City's lucrative speed camera program dogged by problems

Tickets cost drivers millions of dollars, but questions surround the effectiveness – and the evidence

  • Early morning traffic passes the North bound speed camera on Caton Avenue. Traffic that comes off of Interstate 95 heading north on Caton Avenue is immediately faced with a speed camera.
Early morning traffic passes the North bound speed camera on… (Christopher T. Assaf, Baltimore…)
November 18, 2012|By Scott Calvert and Luke Broadwater | The Baltimore Sun

The tractor-trailer hit 70 mph as it passed the Poly-Western high school campus on Cold Spring Lane, barreling down a turn lane at twice the legal speed limit. Or so the $40 citation claimed. Just before Falls Road, a pole-mounted speed camera clocked the truck with radar and snapped some pictures. A ticket soon went out in the mail.

On paper it seemed like just the kind of blatant, dangerous school-zone speeding violation that the ubiquitous enforcement cameras are designed to catch and deter.

Except the truck wasn't going 70 mph that September morning — or even fast enough to get a ticket, The Baltimore Sun determined after examining the camera's time-stamped photos and measuring how far the vehicle traveled. Simple math proves the automated camera was off the mark.

The camera had been misfiring for months, in fact. And city officials knew it.

Going back to last winter, the truck's owner got three other tickets from the same camera, and in each case the camera's own photos show the citations were wrong. Other truck companies report similar complaints: Same camera, same issue.

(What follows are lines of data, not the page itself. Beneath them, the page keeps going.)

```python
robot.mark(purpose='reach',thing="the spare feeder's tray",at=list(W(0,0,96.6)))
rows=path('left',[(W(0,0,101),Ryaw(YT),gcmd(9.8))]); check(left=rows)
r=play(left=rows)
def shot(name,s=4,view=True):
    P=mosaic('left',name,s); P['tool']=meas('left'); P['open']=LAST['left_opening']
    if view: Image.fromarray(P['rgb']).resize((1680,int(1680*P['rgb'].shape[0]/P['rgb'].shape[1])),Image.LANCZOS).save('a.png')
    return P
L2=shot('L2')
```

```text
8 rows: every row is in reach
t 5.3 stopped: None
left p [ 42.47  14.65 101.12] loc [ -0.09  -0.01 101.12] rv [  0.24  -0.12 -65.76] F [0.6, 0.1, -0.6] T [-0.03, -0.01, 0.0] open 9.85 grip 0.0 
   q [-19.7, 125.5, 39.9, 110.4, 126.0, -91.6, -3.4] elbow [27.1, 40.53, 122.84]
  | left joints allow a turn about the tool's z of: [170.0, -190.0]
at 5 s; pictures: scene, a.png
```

According to records obtained and reviewed by The Sun, the city government and its speed camera contractor discussed problems with that camera as far back as February, yet the device continued churning out thousands of speeding tickets.

"To put it in simple terms, it's not fair," said Michael Weiss, chief financial officer of the Naron Mary Sue Candy Co., whose trucks have gotten four tickets that photo evidence shows were inaccurate. "Nobody likes to get a ticket for something they didn't do, whether it's jaywalking or spitting on the sidewalk or speeding."

Since 2009, automated cameras aimed at nabbing and fining speeders have proliferated across Maryland, pumping out more than 2.5 million tickets in and around Baltimore and yielding more than $70 million in fines paid by motorists. The state government and Baltimore and Howard counties all operate speed cameras in the area, but Baltimore City's program has expanded to become one of North America's largest, with 83 cameras and more than $19 million in annual revenue.

When the city announced recently that it took in $4 million more than expected from speed cameras last year, Mayor Stephanie Rawlings-Blake told drivers to simply obey the law if they don't like them. The tickets, she said, amount to a "minor inconvenience."

They can also be inaccurate and the process unfair, The Sun found in an investigation that focused on the city's program but which also analyzed automated speeding tickets issued around the region.

While the city reaps millions from motorists who believe their only practical option is to pay up, the evidence used to issue speed camera tickets is not nearly as unimpeachable as many drivers and lawmakers think, The Sun found. Even some city District Court judges criticize the program.

In addition, city officials have put cameras in locations that flout state guidelines calling for placement near schools, and while they deny any violations of the law, they recently shut down five of the devices after being challenged about their compliance. Together those five cameras have generated 110,000 tickets.

Far more lucrative than city officials envisioned, Baltimore's speed camera system also suffers from spotty government oversight and poor record-keeping — and the data is mixed on whether the cameras have indeed made roads safer and resulted in fewer injuries.

Among The Sun's findings:

  • Tickets routinely fail to hold up in court in the city because of glitches in the data, the government's inability to produce evidence, the failure by police to weed out bad citations or obvious instances of motorists being wrongly accused.
     
  • Nearly 6,000 tickets have been deemed erroneous by the city because cameras were programmed with the incorrect speed limit or location address, or the equipment malfunctioned, resulting in several hundred thousand dollars in refunds and forgiven fines.
     
  • Baltimore has grown increasingly reliant on a private contractor for speeding enforcement, and for months government officials could not say how many tickets had been issued on the city's behalf.
     
  • While vehicle owners are mailed pictures that purport to show them speeding by at least 12 mph, the citations don't mention that most cameras in the city also record video — and that those videos can exonerate drivers in court.
     
  • Traditional police-officer enforcement has dropped since cameras were installed, yet more than 170,000 vehicles on area roads have been ticketed by the cameras enough times that those drivers' licenses could have been suspended if the citations hadn't been issued by a machine.

There also is little question that speed cameras have caught many thousands of drivers who were exceeding the speed limit on Baltimore-area roads. City officials say the cameras have slowed drivers and made roads safer.